До конца вечера многие еще успели станцевать, причем кое-кто с таким пылом, что мрачное настроение, царившее в Альмерии, похоже, рассеялось. Появился еще один гитарист. За ним шла пожилая женщина, с поразительным мастерством управляющаяся с кастаньетами, которые она хранила в кармашке юбки с тех самых пор, как покинула дом. Как и пара туфель Мерседес, эти простые деревяшки дарили пожилой женщине немалое успокоение всякий раз, когда она чувствовала под кончиками пальцев ободряюще знакомые прохладные кругляши. Они стали для нее неизменной точкой опоры в этом странном, жутком кошмаре, какой стала неожиданно обрушившаяся на нее новая жизнь.

Feria вышла ни на что не похожей. К четырем часам утра в комнату набились почти все мужчины, женщины и дети, нашедшие приют в этой школе. Стало так жарко, как и в августе бывает нечасто. Люди позабыли о своем положении и просто улыбались. Вечер закончился лишь тогда, когда токаор наконец совершенно выдохся. Все смогли хотя бы на несколько часов провалиться в глубокий сон: впервые за много дней их не смог потревожить даже серый отблеск рассвета.

Мерседес и Ана спали на твердом полу вместе, укрывшись одним одеялом. В таких обстоятельствах быстро становятся друзьями, и, проснувшись, девушки остались лежать, свернувшись калачиком, под одним одеялом на двоих и делиться друг с дружкой своими историями.

– Я кое-кого ищу, – призналась Мерседес. – Потому мне и надо на север.
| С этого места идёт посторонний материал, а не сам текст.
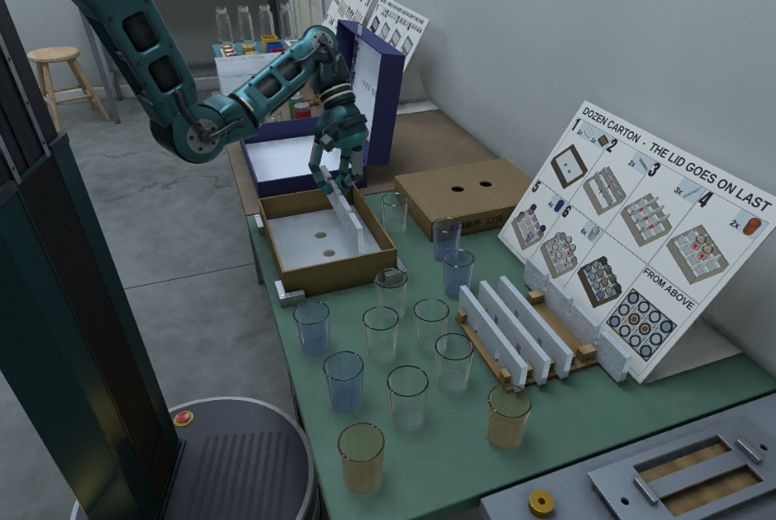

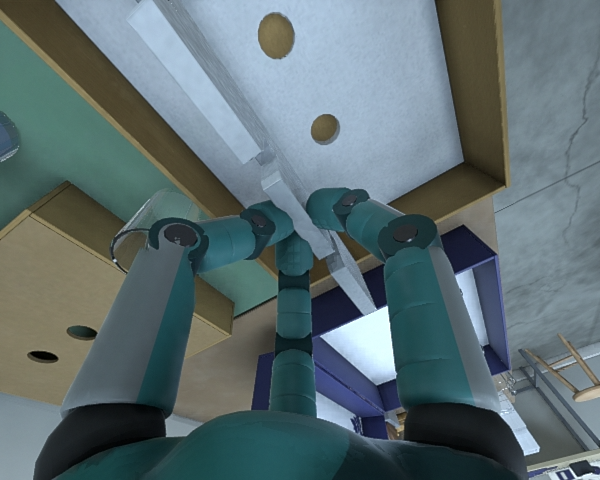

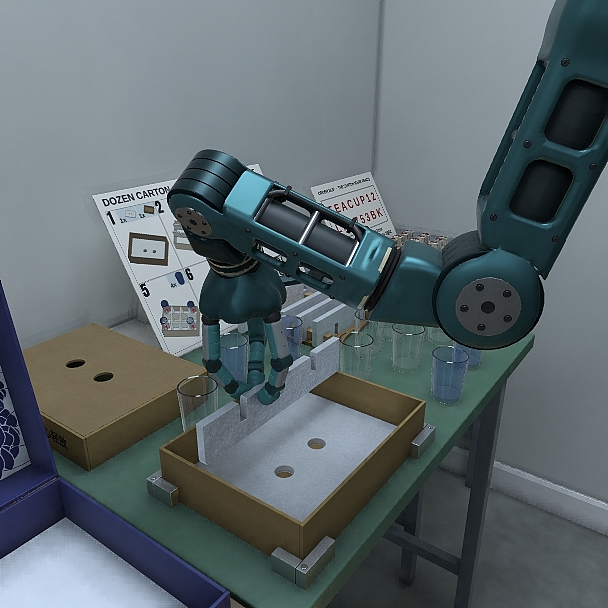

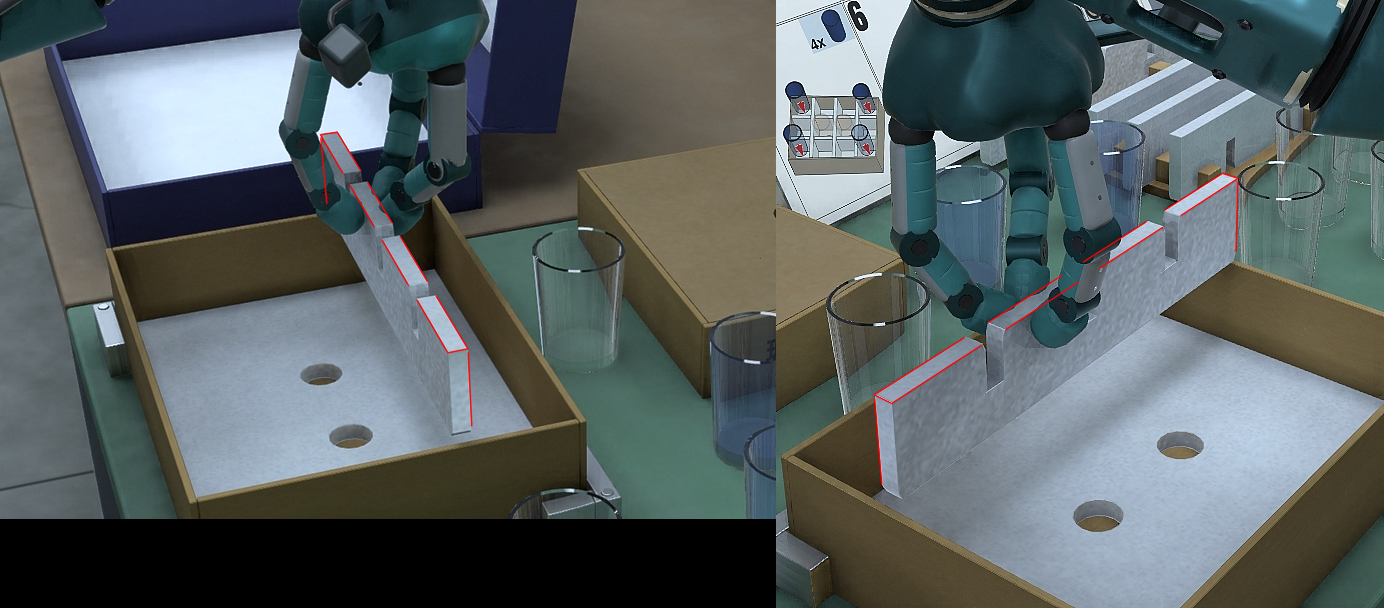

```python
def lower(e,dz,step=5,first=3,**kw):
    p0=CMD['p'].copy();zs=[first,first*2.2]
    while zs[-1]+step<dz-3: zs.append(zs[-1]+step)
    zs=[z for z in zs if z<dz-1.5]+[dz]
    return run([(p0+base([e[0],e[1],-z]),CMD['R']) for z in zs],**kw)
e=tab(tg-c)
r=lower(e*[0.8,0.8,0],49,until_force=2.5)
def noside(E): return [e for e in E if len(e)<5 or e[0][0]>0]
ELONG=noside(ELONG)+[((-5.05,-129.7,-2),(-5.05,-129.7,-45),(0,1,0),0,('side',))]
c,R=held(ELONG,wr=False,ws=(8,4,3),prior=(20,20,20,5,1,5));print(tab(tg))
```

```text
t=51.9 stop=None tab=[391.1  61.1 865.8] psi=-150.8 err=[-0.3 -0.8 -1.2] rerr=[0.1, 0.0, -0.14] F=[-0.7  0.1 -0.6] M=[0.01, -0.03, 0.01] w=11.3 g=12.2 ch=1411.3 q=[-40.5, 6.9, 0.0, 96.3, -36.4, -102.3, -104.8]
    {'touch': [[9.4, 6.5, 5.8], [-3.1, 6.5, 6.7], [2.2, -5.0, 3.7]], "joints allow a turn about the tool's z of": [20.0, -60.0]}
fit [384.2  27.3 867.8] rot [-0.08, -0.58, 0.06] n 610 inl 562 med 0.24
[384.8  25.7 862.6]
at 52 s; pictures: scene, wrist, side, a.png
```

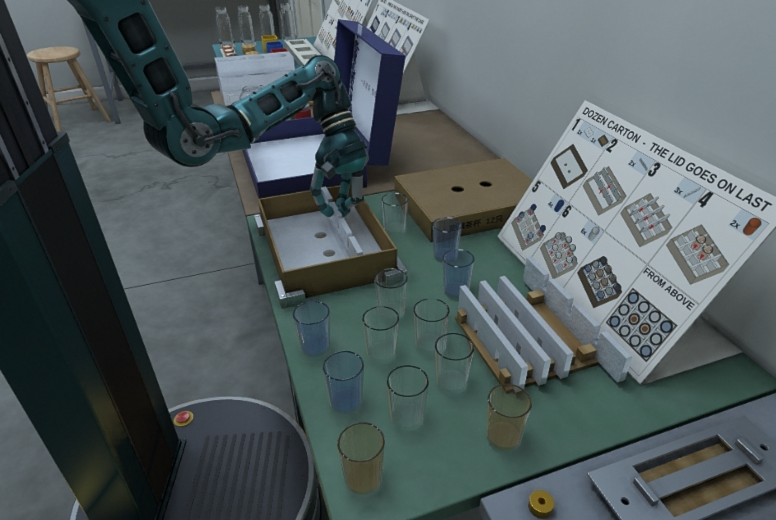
Она слышала собственный голос, такой твердый и решительный, но, взглянув на выражение лица Аны, поняла, как вздорно могли прозвучать ее слова.

– И кого ты ищешь?

– Хавьера Монтеро. У него родственники под Бильбао. Я подумала, он мог попробовать добраться туда.

– Раз мы все равно все едем в одном направлении, – сказала Ана, – поможем тебе, чем сможем. Выезжаем сегодня после полудня. Когда он соберется. – Она кивнула на отца, лежащего у стены неподвижной, прикрытой одеялом грудой; он все еще спал.

Мерседес уже знала, что теплого отношения от отца Аны она не дождется. Прошлой ночью, вернувшись в классную комнату за своими танцевальными туфлями, она ненароком подслушала разговор, ставший для нее потрясением. Девушка как раз собиралась войти, когда поняла, что внутри идет какое-то обсуждение на повышенных тонах и упоминается ее имя.

– Послушай, мы ведь не знаем ничего об этой Мерседес, – выговаривал сеньор Дуарте супруге. В комнате почти никого не было, большинство ее обитателей отправились послушать музыку, что их так неодолимо манила. – Что, если она коммунистка?

– Да никакая она не коммунистка! С чего ты это выдумал?

Мерседес замерла у приоткрытой двери.

– Да потому что, куда ни плюнь, везде коммунисты. Экстремисты чертовы. Это ж все их заслуга. – Он сделал широкий жест, обводя рукой брошенные кое-как несуразные пожитки, убедительно символизирующие вырванные с корнем жизни.

– Как у тебя язык только поворачивается их в этом обвинять? – повышая голос, возмутилась сеньора Дуарте. – Прямо как братцы твои заговорил.

Мерседес остолбенела от услышанного. Ана упомянула, что ее отец очень зол на республиканское правительство, но только сейчас она поняла, насколько осторожно ей нужно будет себя вести.

– Без этих rojos, – с отвращением выплюнул он, – мы бы не жили сейчас в этом кошмаре.

– Без Франко и кошмара бы никакого не было, – парировала она.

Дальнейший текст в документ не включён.